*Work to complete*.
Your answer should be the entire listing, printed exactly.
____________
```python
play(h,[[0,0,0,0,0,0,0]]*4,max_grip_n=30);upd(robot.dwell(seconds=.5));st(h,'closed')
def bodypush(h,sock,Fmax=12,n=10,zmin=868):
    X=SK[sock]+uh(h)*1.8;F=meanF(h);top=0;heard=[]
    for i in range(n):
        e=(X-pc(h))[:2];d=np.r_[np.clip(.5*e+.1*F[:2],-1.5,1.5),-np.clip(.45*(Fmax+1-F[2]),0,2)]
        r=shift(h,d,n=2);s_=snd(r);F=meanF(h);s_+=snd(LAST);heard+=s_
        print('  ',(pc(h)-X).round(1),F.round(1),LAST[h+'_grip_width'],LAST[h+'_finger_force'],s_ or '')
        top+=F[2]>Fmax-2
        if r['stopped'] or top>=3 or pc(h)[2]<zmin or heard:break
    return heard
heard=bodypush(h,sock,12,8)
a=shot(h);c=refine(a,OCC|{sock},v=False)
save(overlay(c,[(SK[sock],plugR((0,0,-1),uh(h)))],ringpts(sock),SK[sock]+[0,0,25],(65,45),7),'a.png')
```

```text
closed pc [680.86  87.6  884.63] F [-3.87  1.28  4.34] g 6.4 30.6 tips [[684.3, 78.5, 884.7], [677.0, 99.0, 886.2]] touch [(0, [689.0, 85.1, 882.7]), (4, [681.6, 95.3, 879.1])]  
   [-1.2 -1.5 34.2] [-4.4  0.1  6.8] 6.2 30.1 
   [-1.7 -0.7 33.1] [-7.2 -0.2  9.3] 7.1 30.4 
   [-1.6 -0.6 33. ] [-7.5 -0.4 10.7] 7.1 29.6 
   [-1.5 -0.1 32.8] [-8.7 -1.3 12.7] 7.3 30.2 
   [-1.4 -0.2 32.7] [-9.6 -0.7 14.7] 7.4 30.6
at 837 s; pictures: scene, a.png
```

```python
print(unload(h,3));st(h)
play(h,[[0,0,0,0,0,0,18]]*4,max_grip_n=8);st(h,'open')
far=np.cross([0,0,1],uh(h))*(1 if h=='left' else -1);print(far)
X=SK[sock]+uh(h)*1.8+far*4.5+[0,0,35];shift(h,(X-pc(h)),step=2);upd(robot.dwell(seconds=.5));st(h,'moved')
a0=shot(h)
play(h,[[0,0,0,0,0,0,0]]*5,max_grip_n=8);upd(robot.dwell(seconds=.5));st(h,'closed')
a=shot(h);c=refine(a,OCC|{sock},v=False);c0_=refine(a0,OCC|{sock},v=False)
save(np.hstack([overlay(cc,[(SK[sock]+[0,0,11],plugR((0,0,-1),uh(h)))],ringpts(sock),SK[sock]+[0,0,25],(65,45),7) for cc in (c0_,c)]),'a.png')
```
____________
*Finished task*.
```python
play(h,[[0,0,0,0,0,0,0]]*4,max_grip_n=30);upd(robot.dwell(seconds=.5));st(h,'closed')
def bodypush(h,sock,Fmax=12,n=10,zmin=868):
    X=SK[sock]+uh(h)*1.8;F=meanF(h);top=0;heard=[]
    for i in range(n):
        e=(X-pc(h))[:2];d=np.r_[np.clip(.5*e+.1*F[:2],-1.5,1.5),-np.clip(.45*(Fmax+1-F[2]),0,2)]
        r=shift(h,d,n=2);s_=snd(r);F=meanF(h);s_+=snd(LAST);heard+=s_
        print('  ',(pc(h)-X).round(1),F.round(1),LAST[h+'_grip_width'],LAST[h+'_finger_force'],s_ or '')
        top+=F[2]>Fmax-2
        if r['stopped'] or top>=3 or pc(h)[2]<zmin or heard:break
    return heard
heard=bodypush(h,sock,12,8)
a=shot(h);c=refine(a,OCC|{sock},v=False)
save(overlay(c,[(SK[sock],plugR((0,0,-1),uh(h)))],ringpts(sock),SK[sock]+[0,0,25],(65,45),7),'a.png')
```

```text
closed pc [680.86  87.6  884.63] F [-3.87  1.28  4.34] g 6.4 30.6 tips [[684.3, 78.5, 884.7], [677.0, 99.0, 886.2]] touch [(0, [689.0, 85.1, 882.7]), (4, [681.6, 95.3, 879.1])]  
   [-1.2 -1.5 34.2] [-4.4  0.1  6.8] 6.2 30.1 
   [-1.7 -0.7 33.1] [-7.2 -0.2  9.3] 7.1 30.4 
   [-1.6 -0.6 33. ] [-7.5 -0.4 10.7] 7.1 29.6 
   [-1.5 -0.1 32.8] [-8.7 -1.3 12.7] 7.3 30.2 
   [-1.4 -0.2 32.7] [-9.6 -0.7 14.7] 7.4 30.6
at 837 s; pictures: scene, a.png
```

```python
print(unload(h,3));st(h)
play(h,[[0,0,0,0,0,0,18]]*4,max_grip_n=8);st(h,'open')
far=np.cross([0,0,1],uh(h))*(1 if h=='left' else -1);print(far)
X=SK[sock]+uh(h)*1.8+far*4.5+[0,0,35];shift(h,(X-pc(h)),step=2);upd(robot.dwell(seconds=.5));st(h,'moved')
a0=shot(h)
play(h,[[0,0,0,0,0,0,0]]*5,max_grip_n=8);upd(robot.dwell(seconds=.5));st(h,'closed')
a=shot(h);c=refine(a,OCC|{sock},v=False);c0_=refine(a0,OCC|{sock},v=False)
save(np.hstack([overlay(cc,[(SK[sock]+[0,0,11],plugR((0,0,-1),uh(h)))],ringpts(sock),SK[sock]+[0,0,25],(65,45),7) for cc in (c0_,c)]),'a.png')
```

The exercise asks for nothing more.